Reactor Physics Code Suite Validation Using Station Start-Up Data: An Assessment of Feasibility

The feasibility of using Canada Deuterium Uranium (CANDU®) station warm-up measurements to validate Reactor Physics Industry Standard Toolset (RP-IST) predictions of combined coolant temperature, coolant density and fuel temperature induced reactivity effects was examined. The combined induced reactivity changes were quantified for several critical state transitions experienced during Heat Transport System (HTS) warm-up events at the Darlington Nuclear Generating Station (DNGS) in Ontario, Canada [1]. The magnitude of reactivity insertion due to increased coolant temperature (and hence increased fuel temperature and decreased coolant density) was quantified by measuring the amount by which the liquid zone control system reactivity was altered by the Reactor Regulating System (RRS) to maintain criticality.
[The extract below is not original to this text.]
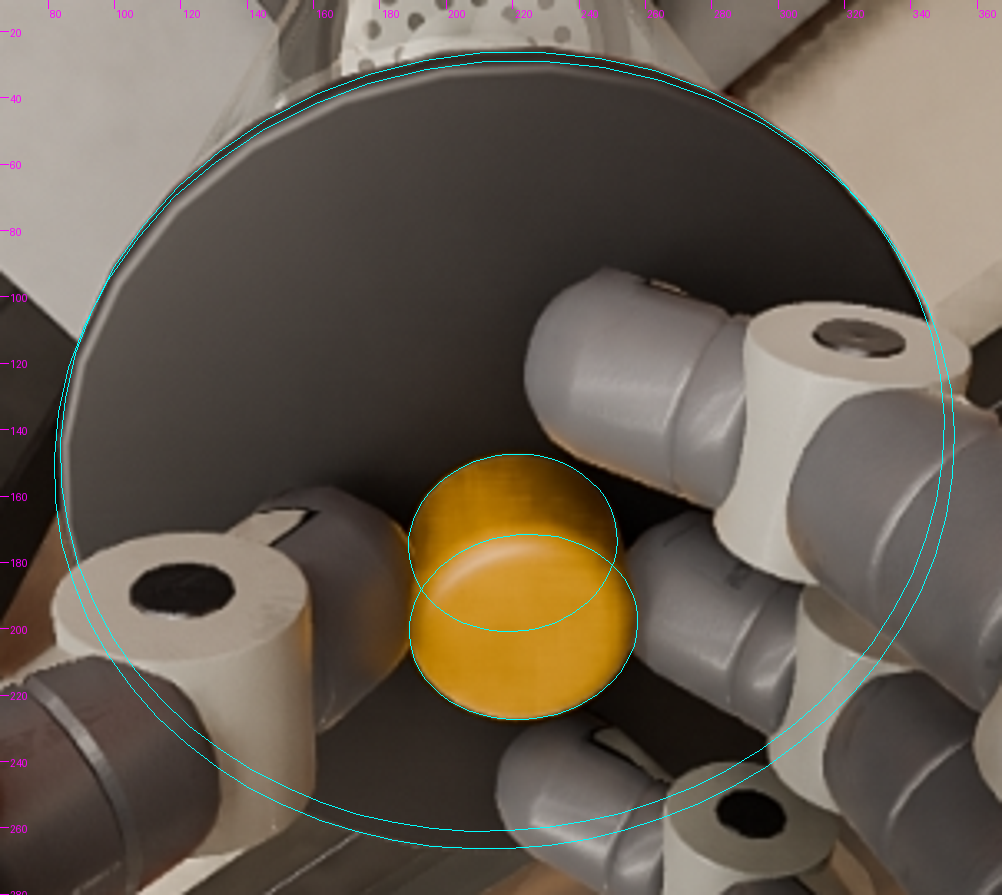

The events were then simulated with the RP-IST code suite and the predictions compared with the measurements. The results revealed a random prediction uncertainty of approximately ± 7%; consistent with the results of similar independent validation exercises carried out in the ZED-2 experimental reactor at Atomic Energy of Canada Ltd (AECL) [2]. The results of this work therefore support the scalability of ZED-2 measurements to CANDU® reactors and the feasibility of using station warm-up data in code suite validation exercises.